Но он заставил себя продолжить:

— После некоторых раздумий я понял, что есть еще один путь: не жениться вовсе. Пусть я не мог быть с тобой, но мне хотя бы не пришлось делить ложе и терпеть рядом с собой женщину, которая мне глубоко безразлична. Оставалось только убедить союзников в целесообразности подобного решения. Я долго искал причину — и нашел ее. Обвенчав младшего брата с островной царевной, я мог бы передать трон их сыну, навечно объединив два государства. Островное царство важно для нас, как мы уже не раз имели несчастье убедиться. Исходя из этого, своих детей у меня быть не должно, а значит и свадьба не могла бы состояться...

Анастасия слушала затаив дыхание. Лоскуты истерзанного платка выскальзывали из ослабевших пальцев и медленно опускались на простой деревянный пол.

— А потом, вдруг, закрутилась история с покушениями на Елисея... Знаешь, Настя, я заново знакомлюсь с братом. И узнав прежде неизвестные стороны его характера, я вдруг принял решение. Через пару лет, когда у молодой четы появится наследник, а мой брат поднаберется опыта, я отрекусь от короны в пользу Елисея. Он истинный правитель: он не приказывает, а убеждает, увлекает за собой даже естественнее, чем дышит. Я и сам ловлю себя на мысли, что исполняю его просьбы, порой даже не задумываясь об их целесообразности. Да и сестра твоя идеально дополняет его сильные стороны. Ее честность и преданность не позволят Елисею сойти с верного пути, — цесаревич перевел дыхание. Сложно было только начать. Теперь он говорил и говорил, не думая о том, как же страшится того, что безнадежно опоздал... что она, его ненаглядная Настя, больше его не любит.

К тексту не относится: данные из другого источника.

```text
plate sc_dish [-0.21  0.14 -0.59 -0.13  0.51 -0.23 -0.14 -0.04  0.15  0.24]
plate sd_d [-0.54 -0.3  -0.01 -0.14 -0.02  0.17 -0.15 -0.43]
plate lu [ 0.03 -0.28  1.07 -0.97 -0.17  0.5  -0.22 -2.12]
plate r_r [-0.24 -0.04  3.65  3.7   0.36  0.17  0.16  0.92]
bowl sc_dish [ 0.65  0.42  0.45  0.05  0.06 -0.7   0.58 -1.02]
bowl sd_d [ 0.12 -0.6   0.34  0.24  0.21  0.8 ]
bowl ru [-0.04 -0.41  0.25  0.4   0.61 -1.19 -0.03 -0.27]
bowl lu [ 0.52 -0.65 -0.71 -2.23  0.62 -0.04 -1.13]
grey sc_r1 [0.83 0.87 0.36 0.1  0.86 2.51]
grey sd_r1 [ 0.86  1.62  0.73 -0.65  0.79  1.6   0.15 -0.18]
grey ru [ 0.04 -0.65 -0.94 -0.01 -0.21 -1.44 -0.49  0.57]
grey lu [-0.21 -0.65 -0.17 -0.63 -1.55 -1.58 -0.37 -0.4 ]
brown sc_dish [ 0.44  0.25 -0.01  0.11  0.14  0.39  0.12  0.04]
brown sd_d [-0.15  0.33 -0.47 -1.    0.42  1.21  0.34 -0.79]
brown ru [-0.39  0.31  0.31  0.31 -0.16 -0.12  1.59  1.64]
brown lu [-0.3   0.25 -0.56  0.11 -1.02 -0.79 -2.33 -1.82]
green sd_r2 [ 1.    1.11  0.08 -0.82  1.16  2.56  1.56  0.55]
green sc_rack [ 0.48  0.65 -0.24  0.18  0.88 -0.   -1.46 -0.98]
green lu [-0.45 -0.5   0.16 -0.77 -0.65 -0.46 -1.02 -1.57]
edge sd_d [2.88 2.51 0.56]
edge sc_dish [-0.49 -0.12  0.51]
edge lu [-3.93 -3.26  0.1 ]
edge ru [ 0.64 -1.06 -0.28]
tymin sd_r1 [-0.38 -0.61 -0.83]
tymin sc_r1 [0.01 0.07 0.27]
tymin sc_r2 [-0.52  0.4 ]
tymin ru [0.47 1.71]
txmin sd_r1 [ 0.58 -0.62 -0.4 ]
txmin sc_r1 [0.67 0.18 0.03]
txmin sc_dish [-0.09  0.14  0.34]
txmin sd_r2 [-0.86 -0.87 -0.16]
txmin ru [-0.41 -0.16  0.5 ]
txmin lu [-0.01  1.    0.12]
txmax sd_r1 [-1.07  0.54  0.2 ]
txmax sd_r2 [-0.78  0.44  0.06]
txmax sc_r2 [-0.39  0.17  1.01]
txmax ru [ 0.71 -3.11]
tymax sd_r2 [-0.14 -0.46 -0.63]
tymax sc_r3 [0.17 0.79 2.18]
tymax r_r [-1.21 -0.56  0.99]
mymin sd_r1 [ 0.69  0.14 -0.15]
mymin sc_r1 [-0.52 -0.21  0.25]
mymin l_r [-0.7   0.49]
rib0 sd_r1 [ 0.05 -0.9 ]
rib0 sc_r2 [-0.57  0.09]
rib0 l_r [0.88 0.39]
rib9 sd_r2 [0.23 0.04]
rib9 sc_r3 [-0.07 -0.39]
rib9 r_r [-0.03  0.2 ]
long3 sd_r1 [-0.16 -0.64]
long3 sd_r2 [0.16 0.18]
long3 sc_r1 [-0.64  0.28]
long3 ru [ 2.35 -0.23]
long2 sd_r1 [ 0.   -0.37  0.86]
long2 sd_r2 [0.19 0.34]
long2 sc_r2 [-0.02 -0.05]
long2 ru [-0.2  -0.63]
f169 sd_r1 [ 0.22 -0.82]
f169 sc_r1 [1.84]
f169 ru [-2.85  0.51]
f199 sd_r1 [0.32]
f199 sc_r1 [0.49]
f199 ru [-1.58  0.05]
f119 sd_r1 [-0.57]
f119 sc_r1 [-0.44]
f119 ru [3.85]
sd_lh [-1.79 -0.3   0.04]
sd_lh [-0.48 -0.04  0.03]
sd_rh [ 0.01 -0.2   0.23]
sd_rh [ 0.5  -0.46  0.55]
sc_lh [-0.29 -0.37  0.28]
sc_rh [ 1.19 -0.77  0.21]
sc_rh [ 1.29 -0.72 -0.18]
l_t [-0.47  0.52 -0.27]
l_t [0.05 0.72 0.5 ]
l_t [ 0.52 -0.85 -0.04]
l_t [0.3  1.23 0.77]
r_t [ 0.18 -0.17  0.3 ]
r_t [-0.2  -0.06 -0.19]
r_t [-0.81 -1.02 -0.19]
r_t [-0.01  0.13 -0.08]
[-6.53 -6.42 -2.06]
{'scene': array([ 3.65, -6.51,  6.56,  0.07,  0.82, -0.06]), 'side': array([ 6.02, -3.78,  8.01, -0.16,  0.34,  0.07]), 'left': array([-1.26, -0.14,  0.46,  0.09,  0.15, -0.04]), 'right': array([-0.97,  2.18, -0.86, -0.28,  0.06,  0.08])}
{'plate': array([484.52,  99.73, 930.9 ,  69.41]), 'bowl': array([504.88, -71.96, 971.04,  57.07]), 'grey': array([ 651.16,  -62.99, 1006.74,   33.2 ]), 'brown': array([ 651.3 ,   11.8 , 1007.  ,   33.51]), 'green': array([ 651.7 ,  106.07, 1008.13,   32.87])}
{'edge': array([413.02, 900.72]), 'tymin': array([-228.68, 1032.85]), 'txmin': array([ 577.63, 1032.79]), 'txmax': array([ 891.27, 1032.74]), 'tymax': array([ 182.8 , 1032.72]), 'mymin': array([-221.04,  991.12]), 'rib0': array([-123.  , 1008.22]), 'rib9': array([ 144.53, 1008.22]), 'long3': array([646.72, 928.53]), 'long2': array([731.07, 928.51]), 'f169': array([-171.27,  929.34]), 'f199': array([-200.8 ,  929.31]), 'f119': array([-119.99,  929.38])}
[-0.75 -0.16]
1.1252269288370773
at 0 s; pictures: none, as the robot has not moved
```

Он открыто ухаживал за дочерью генерала, которому был обязан жизнью, и отказался от своего слова. Никакие деньги или титул не заставят благородных людей позабыть о том, что их предали. Мирослав не мог поступить иначе, и Луговские поддержали его даже в том начинании, что разбило сердце их дочери. Вернув трон предков он, наследник престола, стал беднее и несчастнее, чем кто-либо в стольном граде.

— Я отдал царству все, что у меня было: честь, любовь, веру. Но я хотел бы немного пожить и для себя, только одно меня терзает... — Мирослав опустился на одно колено и взял в ладони безвольную руку княжны Луговской.